Después de comer, mi padre me llevó al patio.
—No la dejes sola —me dijo, sin rodeos.
—No lo haré.
—No prometas. Hazlo.

Asentí. Era la primera vez que lo veía confiar en mí sin condiciones. Supe que ese gesto valía más que cualquier contrato.

La tarde nos encontró caminando de regreso, sin prisa. Emma tomó mi mano y me dijo:
—¿Sabes qué es lo que más me gusta de ti ahora?
—Que hago buen café —intenté bromear.
—Que ya no huyes.

Sus palabras fueron un bálsamo y una condena a la vez. Una confirmación de que mi batalla no era contra los rumores ni contra el pasado, sino contra esa parte de mí que siempre quiso escapar.

Miré el cielo, la escuché tararear una melodía, y comprendí que el epílogo no era un final, sino una continuidad. El amor no había llegado para salvarme, sino para enseñarme a quedarme.

Y en ese quedarse, en ese verbo sencillo y rotundo, estaba todo.

No sé en qué momento exacto el tiempo dejó de ser una persecución y se convirtió en un lugar. Tal vez fue el día que dejé de mirar la puerta mientras Emma cantaba, por miedo a que alguien entrara para arruinarlo todo, y empecé a mirar la línea de sus hombros cuando respiraba el primer compás, como quien vigila la marea para aprender a volver a casa. Tal vez fue cuando mi padre, con sus silencios de hierro, me dijo “¿en qué les ayudo?” y yo entendí que el amor no siempre se anuncia; a veces se sirve humeante en un plato de sopa y eso basta. O tal vez fue simplemente hoy, esta mañana, cuando escribí “8:59” en el papel de la panadería y supe, con una claridad casi física, que esa hora no es un minuto del reloj: es la geografía donde me quedo.

Desperté antes que Emma, como casi siempre. No fue ansiedad. Fue gratitud. Hay una diferencia que me llevó toda la vida aprender. La miré dormir con esa dignidad que tiene el sueño cuando nadie lo vigila para huir. El mechón rebelde le cruzaba la frente y yo, con la precisión de quien ya conoce el mapa, se lo aparté despacio. No se despertó. Sonrió, quizá por una música que no oí. Me quedé un rato escuchando el aire que hacíamos juntos y, por primera vez, no inventé escenas de catástrofe en los márgenes. No había margen: había centro.

Me levanté en puntas, puse el agua, molí el café con ese movimiento que ya hace a la misma velocidad que mi pulso, y busqué la canela. Nunca falta, aunque a veces falte todo lo demás.

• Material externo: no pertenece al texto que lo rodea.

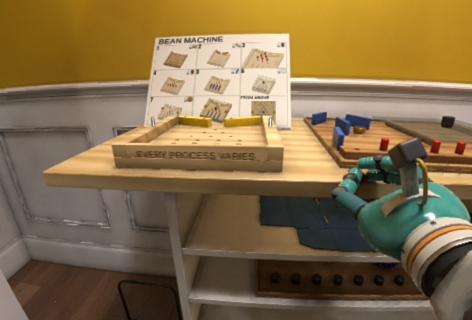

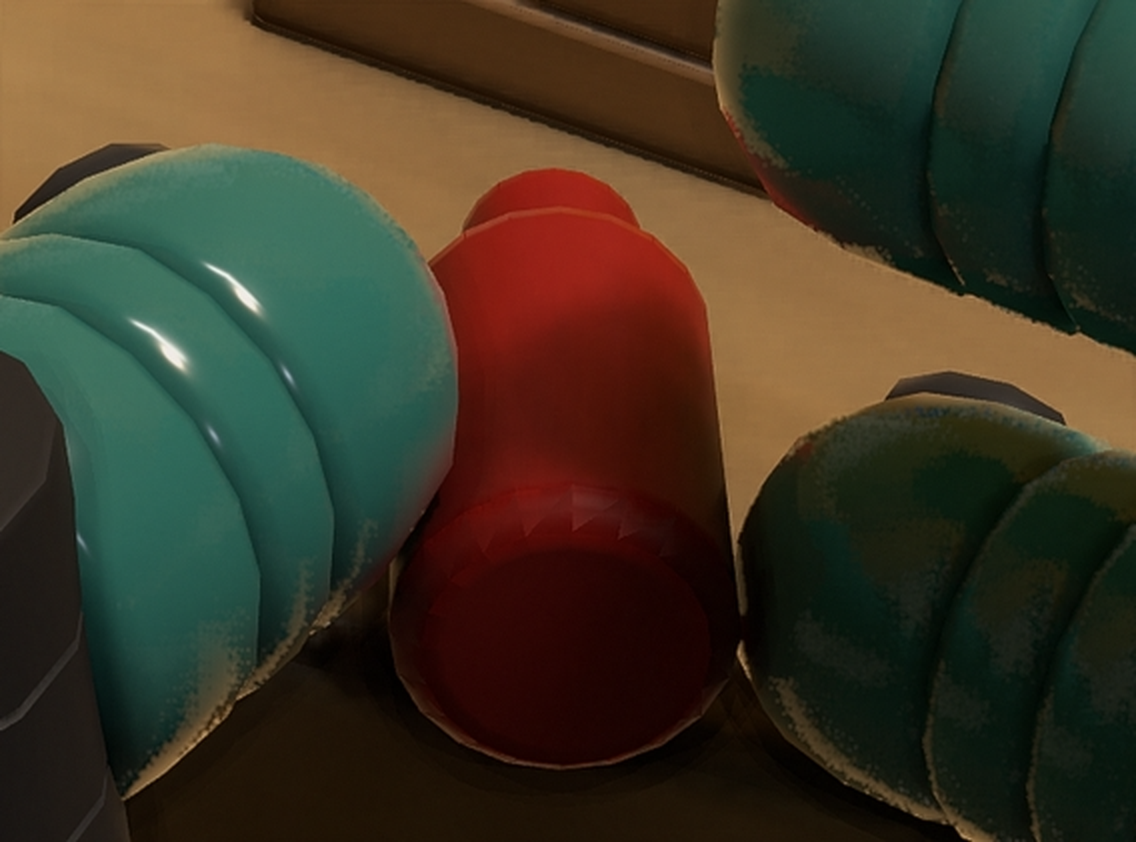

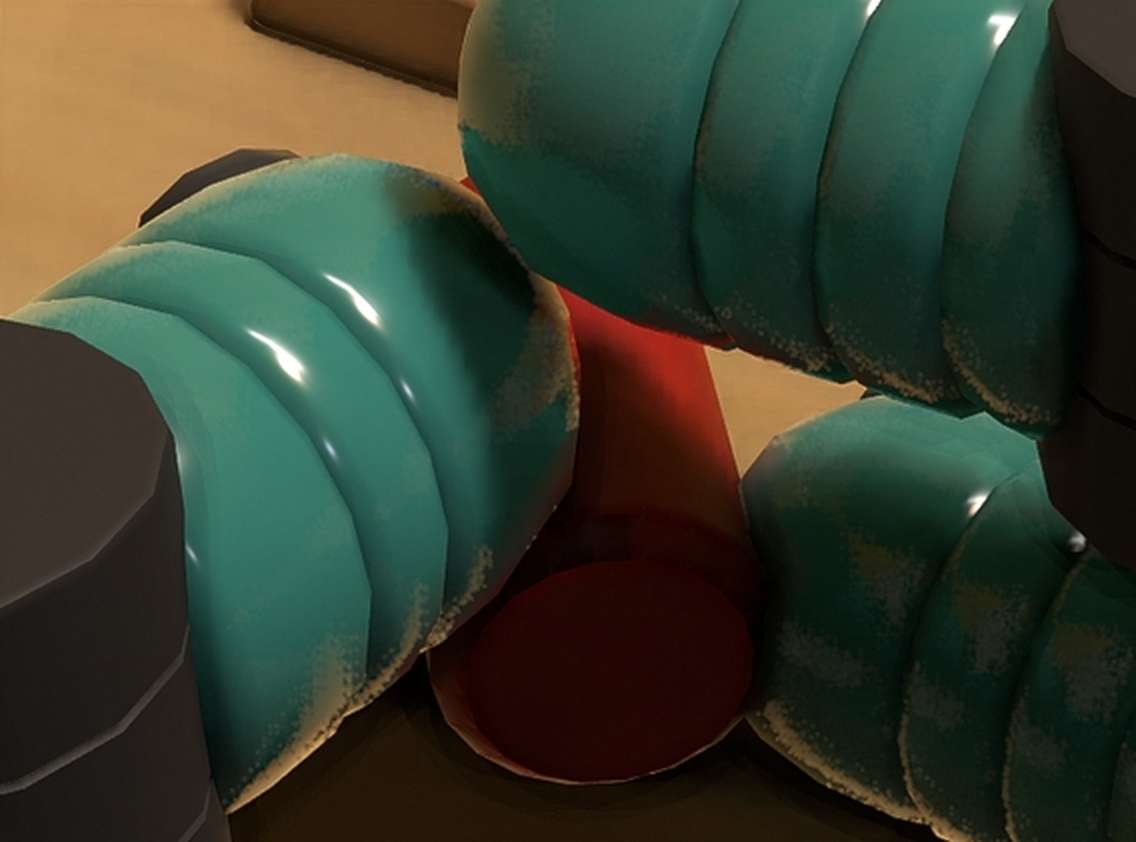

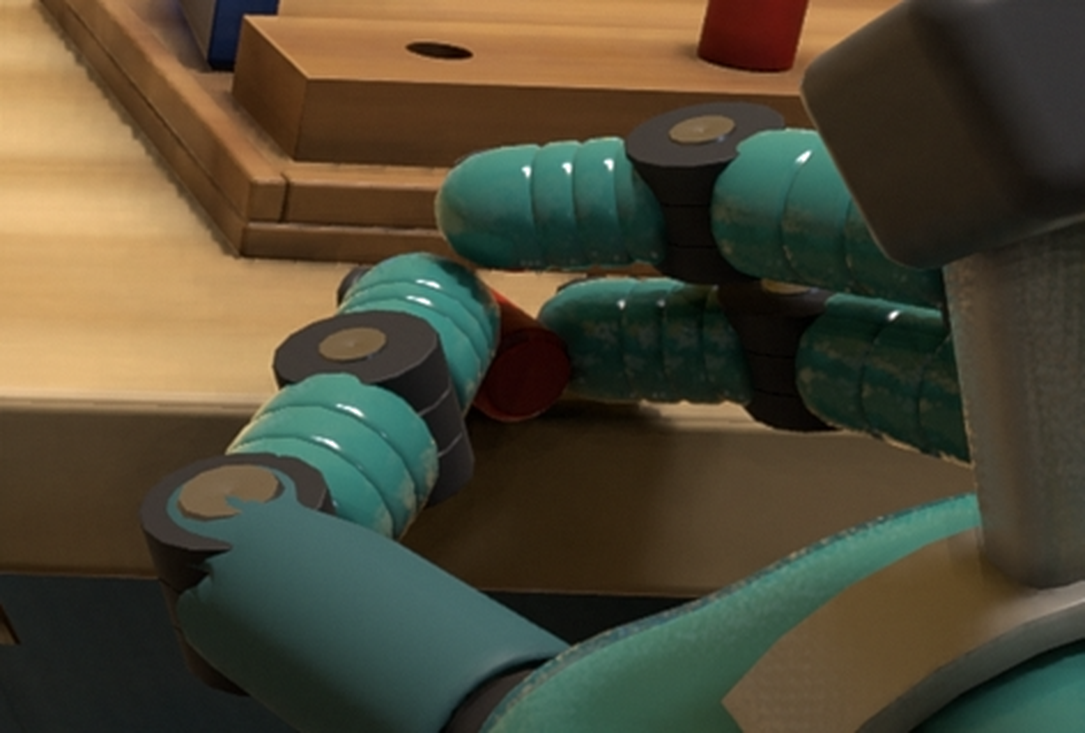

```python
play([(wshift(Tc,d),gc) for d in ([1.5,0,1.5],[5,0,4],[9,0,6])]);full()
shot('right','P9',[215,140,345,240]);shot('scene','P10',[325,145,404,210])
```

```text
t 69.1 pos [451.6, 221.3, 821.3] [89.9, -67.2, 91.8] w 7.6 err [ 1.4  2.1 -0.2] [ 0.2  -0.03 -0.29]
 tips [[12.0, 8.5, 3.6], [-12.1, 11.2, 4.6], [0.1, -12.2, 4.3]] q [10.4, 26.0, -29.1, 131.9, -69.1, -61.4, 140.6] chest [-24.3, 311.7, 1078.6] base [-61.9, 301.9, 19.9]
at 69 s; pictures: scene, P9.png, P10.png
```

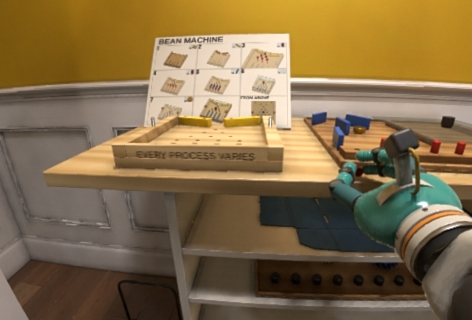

Es mi recordatorio de que escucho, de que la memoria también alimenta. Mientras el hervor subía, saqué el “Libro de después” y lo dejé abierto por la página donde ella escribió: “Hoy canté sin micrófono y me escuché.” Al lado, mi garabato de paraguas inútil y la frase que me sostengo todos los días: “Si se corta el sonido, prender la casa por dentro.” La casa ya no es una dirección; es un conjunto de hábitos. Tazas, pan torcido, ventanas que se abren, teléfonos boca abajo, respiraciones en cuatro.